Brandão vai além e enquadra na “dialética” toda a história do Brasil, dividindo-a em dez ciclos e colocando-a a girar em torno da dicotomia “centralização-descentralização”. No primeiro ciclo, a tese é a descoberta do Brasil (a terra pertence a uma só pessoa, Dom Manuel, o Venturoso, rei de Portugal); a antítese é a descentralização provocada pela divisão em capitanias hereditárias; e a síntese é a nova centralização operada pelo governo central de Tomé de Souza. Seguem-se os demais ciclos, até o décimo, que se encerra com a síntese a ser promovida – sempre! – pela revolução proletária, socialista.

Por fim, sem se conter, Brandão se lança à mais ambiciosa das suas aplicações da “dialética”: para exemplificar a pujança do seu método, submete os vinte e seis séculos da história de Roma à articulação triádica. Surpreendentemente, ele divide a evolução da sociedade romana em apenas oito ciclos (número inferior ao dos ciclos da sociedade brasileira). No primeiro ciclo da história romana, a tese é o início do período dos reis de Roma, em 753 a.C.; a antítese é a república, proclamada em 510 a.C.; e a síntese é o império, que prevalece a partir de 29 a.C. Seguem-se os demais ciclos. E no oitavo e último a tese é a república burguesa liberal, a antítese é o fascismo de Mussolini (que então estava instalado no poder) e a síntese – que será a “síntese de todas as sínteses passadas” – é, naturalmente, o comunismo.

A influência de Octávio Brandão sobre os comunistas brasileiros foi imensa. O documento programático aprovado pelo PCB em seu segundo congresso, em 1926, se baseou no livro Agrarismo e industrialismo. O ascetismo de Brandão fascinava os militantes mais impressionáveis e, em certos momentos, valia como modelo de comportamento para eles.
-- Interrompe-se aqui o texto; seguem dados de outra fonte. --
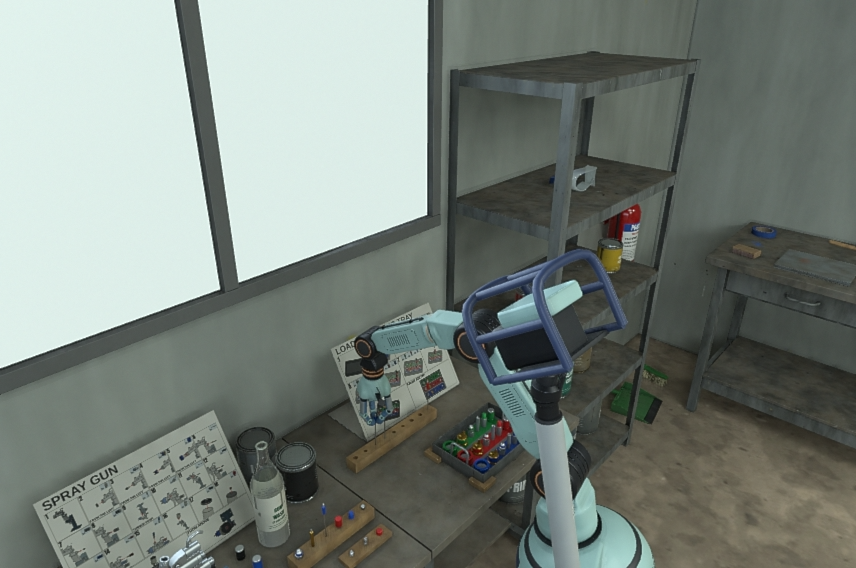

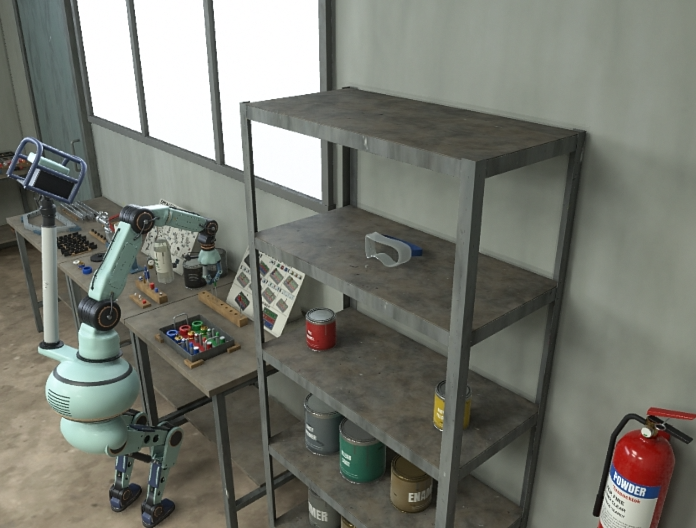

Havia em Brandão uma autenticidade que o tornava digno de admiração. Sua abnegação chegava a comover. Sua revolta contra o elitismo da nossa sociedade revela uma coragem excepcional, nas condições de isolamento em que ele viveu. Brandão era audacioso em suas formulações e íntegro em seu caráter. Era, também, obviamente insensato. Mas a insensatez evidente de tantos dos seus critérios e de tantas das suas posições nos parece reveladora de uma situação marcada pela extrema fraqueza teórica e política do marxismo no Brasil. Brandão não pode ser transformado em bode expiatório: com seus exageros e unilateralidades, ela era a expressão de um momento extremamente difícil da história do pensamento de esquerda no Brasil.

Observando-o à distância, evocando-o, examinando-lhe o estilo exaltado de ação e pensamento, hoje, nos dar conta de como é alto o preço pago pela ilusão de nos levarmos exageradamente a sério, de pensarmos que sabemos mais do que efetivamente podemos saber, de pretendermos ser mais do que realmente podemos ser.

LEANDRO KONDER
Filósofo marxista brasileiro. Doutor em Filosofia pela UFRJ. Professor da Universidade Federal Fluminense e da Pontifícia Universidade Católica do Rio de Janeiro

Uma primeira versão deste artigo foi publicada na Folha de S. Paulo, 23-6-1985.